Stearns is convinced he has a lot more starting pitching than he did a year ago, if only because he has a new ace in Freddy Peralta. He is hopeful about the health of Kodai Senga and Sean Manaea getting his fastball back, though there have been few signs of that in spring training. There is a new centerfielder in Luis Robert Jr., a player who still has tremendous upside, and a hot kid like Carson Benge expected to be next to him in Carlos Mendoza’s outfield.
And, oh by the way, Juan Soto is still around, coming off one of the great individual seasons any Mets hitter has ever had, but one that ultimately got lost because of the way the Mets had become one of the worst teams in baseball by the end of September.
The Mets have more to prove this season than the Yankees do, absolutely. A lot more. And act like it. Stearns responded to three bad months one way. Cashman responded to two bad losses in Toronto quite another. Maybe it turns out they’re both right. We begin to find out this week. There’s a tennis expression that covers this: Why they put the net up.
AN INJURY CHANGES EVERYTHING, WBC IS A WIN FOR SPORTS & WATCH OUT FOR CAMERON AT AUGUSTA …
Last spring, the Knicks saw how fast everything can change in sports when Jayson Tatum went down with his Achilles injury.
Now we’re about to find out just how much changes for the Pistons because of Cade Cunningham’s collapsed lung.
Which is why, more than ever, the Knicks ought to be kicking themselves all the way up and down Seventh Ave. for that miserable 2-9 stretch in January.
Speaking of Tatum?
It apparently didn’t take him as long to come back from his surgery as it did Iran to rebuilt that nuclear arsenal we’re told we “obliterated” about twenty minutes ago, right?

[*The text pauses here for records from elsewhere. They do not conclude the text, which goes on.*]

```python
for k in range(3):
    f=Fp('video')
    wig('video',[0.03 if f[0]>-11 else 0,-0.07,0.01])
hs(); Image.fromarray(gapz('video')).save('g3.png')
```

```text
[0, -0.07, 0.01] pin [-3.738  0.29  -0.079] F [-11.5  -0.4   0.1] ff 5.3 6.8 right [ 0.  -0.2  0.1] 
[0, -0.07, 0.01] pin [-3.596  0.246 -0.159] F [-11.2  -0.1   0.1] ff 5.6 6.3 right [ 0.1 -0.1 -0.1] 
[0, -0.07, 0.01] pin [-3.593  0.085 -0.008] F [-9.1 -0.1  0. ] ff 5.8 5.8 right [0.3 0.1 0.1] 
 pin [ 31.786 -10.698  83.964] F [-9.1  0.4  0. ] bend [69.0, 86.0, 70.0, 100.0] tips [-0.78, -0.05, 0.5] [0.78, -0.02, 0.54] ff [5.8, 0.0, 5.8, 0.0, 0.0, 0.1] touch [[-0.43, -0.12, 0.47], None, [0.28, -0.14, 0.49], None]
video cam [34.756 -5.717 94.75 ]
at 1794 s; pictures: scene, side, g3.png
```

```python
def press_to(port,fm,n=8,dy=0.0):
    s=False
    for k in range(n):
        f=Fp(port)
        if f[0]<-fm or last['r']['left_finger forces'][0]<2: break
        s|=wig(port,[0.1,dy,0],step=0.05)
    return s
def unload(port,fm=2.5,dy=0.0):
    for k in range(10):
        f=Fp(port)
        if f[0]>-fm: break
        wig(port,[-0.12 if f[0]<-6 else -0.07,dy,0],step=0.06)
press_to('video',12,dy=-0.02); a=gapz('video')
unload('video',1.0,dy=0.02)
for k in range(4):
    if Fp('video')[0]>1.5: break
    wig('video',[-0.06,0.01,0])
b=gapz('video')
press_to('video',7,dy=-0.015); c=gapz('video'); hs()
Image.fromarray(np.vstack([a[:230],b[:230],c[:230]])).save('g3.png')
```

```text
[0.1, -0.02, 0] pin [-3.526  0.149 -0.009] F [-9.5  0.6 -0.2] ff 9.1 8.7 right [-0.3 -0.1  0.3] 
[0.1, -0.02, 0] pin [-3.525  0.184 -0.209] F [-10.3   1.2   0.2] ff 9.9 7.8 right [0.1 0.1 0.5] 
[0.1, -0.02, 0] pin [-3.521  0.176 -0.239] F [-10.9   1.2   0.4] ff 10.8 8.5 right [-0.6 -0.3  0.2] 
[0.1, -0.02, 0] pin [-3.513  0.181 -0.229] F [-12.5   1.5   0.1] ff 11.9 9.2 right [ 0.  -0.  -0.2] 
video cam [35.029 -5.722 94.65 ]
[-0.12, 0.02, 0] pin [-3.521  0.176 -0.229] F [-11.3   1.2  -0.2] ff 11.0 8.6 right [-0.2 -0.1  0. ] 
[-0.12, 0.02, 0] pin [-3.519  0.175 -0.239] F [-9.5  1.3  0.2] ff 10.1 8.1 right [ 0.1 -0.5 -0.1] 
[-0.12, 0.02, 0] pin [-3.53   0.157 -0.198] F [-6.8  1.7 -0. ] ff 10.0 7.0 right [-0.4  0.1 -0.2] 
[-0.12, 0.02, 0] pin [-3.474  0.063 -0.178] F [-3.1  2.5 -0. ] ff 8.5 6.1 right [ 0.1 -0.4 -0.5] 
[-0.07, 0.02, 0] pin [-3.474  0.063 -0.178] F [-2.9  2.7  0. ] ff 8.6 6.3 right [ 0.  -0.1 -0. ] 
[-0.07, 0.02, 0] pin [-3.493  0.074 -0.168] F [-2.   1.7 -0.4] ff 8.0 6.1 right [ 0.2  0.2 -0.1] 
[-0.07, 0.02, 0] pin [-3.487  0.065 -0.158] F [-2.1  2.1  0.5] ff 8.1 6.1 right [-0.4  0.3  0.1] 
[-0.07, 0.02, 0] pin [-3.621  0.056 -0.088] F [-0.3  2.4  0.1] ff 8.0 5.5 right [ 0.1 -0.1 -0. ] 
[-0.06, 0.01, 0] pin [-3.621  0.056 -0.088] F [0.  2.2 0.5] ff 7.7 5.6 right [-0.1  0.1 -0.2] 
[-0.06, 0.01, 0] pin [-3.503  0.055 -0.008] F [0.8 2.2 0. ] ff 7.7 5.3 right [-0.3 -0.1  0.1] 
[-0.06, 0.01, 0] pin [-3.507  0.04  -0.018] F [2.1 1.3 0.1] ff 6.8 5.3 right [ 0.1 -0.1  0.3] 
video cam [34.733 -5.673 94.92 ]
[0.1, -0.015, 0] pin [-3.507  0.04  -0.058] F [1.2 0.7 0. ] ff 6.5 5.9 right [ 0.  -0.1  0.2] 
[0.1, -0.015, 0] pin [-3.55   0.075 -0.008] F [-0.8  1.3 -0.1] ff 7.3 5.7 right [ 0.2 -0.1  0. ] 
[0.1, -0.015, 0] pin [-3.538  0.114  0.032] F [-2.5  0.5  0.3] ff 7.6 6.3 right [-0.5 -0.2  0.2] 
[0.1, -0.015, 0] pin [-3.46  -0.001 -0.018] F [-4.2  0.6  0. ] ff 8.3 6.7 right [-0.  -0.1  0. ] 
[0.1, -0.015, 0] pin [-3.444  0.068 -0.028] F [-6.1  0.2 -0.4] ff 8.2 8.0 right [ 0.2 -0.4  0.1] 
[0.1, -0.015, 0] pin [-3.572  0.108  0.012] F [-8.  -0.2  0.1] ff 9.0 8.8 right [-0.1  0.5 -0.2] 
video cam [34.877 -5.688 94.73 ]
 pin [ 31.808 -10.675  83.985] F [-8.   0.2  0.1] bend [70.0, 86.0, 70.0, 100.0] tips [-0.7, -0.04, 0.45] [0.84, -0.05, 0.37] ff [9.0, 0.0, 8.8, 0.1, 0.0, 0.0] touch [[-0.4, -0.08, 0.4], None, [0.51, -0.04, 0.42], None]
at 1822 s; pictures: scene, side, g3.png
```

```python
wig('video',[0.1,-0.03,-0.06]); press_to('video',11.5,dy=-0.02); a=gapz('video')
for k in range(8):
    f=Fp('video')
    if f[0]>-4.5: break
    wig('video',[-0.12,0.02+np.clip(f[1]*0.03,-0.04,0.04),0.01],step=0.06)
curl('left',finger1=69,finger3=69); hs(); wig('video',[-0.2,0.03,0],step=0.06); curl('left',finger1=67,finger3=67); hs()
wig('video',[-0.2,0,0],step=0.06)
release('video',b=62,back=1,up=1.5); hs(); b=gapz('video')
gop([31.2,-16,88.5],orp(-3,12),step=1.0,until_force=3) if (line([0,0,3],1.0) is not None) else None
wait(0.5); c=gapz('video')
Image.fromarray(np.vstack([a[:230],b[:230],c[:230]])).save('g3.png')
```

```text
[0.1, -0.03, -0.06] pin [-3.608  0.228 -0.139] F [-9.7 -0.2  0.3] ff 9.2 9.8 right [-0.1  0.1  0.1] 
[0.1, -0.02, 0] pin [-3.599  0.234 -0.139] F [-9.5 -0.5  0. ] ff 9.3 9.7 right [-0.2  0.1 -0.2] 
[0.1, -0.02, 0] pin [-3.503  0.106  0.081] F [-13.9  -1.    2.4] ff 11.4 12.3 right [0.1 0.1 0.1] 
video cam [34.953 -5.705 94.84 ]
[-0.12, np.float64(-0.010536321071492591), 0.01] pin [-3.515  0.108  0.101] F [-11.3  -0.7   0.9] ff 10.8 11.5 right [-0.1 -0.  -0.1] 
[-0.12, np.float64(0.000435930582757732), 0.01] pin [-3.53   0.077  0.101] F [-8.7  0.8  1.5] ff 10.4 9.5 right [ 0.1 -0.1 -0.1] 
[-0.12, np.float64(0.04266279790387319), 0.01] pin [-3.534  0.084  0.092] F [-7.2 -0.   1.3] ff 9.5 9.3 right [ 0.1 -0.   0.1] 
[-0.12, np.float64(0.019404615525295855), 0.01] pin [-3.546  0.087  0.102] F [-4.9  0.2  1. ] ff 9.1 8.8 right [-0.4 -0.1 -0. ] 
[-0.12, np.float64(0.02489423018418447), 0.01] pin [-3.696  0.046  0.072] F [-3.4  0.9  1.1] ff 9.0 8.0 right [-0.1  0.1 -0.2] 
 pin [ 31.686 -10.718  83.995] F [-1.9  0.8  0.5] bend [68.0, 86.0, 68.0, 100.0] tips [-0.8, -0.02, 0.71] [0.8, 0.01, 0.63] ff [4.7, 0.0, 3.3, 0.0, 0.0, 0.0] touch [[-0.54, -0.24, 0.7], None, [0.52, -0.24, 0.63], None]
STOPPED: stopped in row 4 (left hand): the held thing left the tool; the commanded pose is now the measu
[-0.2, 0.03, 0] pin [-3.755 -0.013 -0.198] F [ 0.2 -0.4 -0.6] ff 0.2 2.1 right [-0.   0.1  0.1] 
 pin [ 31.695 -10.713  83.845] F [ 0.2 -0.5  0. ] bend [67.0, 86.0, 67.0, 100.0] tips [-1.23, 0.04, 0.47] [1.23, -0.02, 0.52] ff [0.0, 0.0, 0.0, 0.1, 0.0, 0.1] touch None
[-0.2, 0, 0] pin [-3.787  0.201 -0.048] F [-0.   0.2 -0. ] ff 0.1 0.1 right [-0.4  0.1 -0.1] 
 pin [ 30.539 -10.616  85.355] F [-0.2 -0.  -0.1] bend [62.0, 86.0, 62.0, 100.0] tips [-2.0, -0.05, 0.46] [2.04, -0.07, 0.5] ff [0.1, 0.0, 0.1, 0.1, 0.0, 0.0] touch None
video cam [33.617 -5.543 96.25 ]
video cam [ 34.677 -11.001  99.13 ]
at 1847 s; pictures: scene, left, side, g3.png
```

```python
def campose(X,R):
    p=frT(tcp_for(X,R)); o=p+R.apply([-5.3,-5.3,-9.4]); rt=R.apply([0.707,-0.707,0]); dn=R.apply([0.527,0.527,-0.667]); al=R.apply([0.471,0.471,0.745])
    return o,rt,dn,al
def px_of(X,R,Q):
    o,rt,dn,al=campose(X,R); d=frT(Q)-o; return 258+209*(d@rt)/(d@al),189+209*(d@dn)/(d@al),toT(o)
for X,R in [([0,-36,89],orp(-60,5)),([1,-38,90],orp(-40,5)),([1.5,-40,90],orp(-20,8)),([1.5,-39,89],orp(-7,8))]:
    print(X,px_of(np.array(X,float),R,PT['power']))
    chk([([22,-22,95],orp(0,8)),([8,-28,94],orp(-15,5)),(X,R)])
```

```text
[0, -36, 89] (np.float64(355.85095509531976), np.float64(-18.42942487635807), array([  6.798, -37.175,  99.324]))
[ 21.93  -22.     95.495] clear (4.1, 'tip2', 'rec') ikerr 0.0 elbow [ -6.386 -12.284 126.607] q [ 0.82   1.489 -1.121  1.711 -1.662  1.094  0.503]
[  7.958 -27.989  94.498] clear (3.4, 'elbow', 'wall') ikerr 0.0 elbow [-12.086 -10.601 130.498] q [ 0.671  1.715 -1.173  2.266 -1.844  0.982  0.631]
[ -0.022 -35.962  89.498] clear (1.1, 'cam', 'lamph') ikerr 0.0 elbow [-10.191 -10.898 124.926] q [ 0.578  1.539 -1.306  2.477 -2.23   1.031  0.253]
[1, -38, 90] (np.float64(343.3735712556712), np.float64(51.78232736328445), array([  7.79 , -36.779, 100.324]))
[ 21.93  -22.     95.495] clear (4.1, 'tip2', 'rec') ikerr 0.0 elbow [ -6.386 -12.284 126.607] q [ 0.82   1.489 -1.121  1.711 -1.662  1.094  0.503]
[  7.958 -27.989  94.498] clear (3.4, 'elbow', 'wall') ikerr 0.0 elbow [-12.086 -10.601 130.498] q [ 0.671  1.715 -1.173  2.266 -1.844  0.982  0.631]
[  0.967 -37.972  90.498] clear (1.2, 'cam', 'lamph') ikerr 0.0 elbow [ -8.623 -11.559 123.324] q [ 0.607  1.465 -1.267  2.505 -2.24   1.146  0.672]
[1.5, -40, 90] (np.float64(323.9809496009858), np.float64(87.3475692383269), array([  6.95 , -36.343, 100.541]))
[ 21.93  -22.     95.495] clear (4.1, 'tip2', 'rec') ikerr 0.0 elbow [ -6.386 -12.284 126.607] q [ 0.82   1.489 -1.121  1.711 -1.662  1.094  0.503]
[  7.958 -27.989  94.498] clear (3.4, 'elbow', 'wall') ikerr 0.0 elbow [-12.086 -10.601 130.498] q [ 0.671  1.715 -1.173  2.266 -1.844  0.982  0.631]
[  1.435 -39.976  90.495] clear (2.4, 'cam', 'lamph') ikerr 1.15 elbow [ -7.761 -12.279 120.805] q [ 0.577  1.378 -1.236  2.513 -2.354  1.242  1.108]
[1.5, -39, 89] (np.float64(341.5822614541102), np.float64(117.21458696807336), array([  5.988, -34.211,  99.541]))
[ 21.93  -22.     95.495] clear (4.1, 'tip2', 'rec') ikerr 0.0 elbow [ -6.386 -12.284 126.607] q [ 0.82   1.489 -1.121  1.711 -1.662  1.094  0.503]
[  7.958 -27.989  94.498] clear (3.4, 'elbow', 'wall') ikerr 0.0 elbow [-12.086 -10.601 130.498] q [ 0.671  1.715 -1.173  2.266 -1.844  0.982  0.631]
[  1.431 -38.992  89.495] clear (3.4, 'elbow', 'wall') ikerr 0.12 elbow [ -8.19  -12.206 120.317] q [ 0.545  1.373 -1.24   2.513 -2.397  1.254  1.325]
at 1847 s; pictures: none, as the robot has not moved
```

Before Otega Oweh made that crazy 3-pointer to save Kentucky against Santa Clara, I was thinking they were probably missing Coach Cal in Lexington more than ever.
It was big fun for awhile on Friday afternoon watching Speedy Claxton’s guys from Hofstra make the run they did at Alabama.
That was some wonderful ending we got from Venezuela in the World Baseball Classic, no matter which way you were rooting.
Sports at its best still can take big places and make them feel like small towns.
Or even smalltown high school gyms.
And that is what happened on Tuesday night for the country of Venezuela, which has gone through a lot lately.
There’s even Yankee fans I know who think the Red Sox are going to win the American League East.
Big congratulations to my pal, and writing partner, James Patterson for “Judge Stone,” his latest No. 1 best seller, this one written with Viola Davis.
Conan was great the other night.
Again.
The Lakers have certainly saved their best for last, haven’t they?
And while we’re on the subject — are people still worried that Luka and LeBron can’t play together?
Asking for the rest of the Western Conference.
It really is still hard to believe that it wasn’t so long ago that Rick Pitino was coaching in Greece because he was radioactive in this country because of the way things ended for him at Louisville.
The next time somebody tells you that the sport is dying, tell them to take a look at the WBC television ratings.
All Cameron Young, the Sleepy Hollow kid, did last Sunday at The Players Championship was birdie the island hole to take the lead by going right at the flagstick, and then hit one of the greatest drives championship golf has ever seen — 375 yards – on No. 18 to close things out for the biggest win of his career.
Look out for him at Augusta.
Those 10 pitches that Gerrit Cole threw the other day got covered like Larsen’s perfect game.
To paraphrase something the great Pete Hamill once said:
When Howie Rose leaves the room it will be like one hundred guys leaving.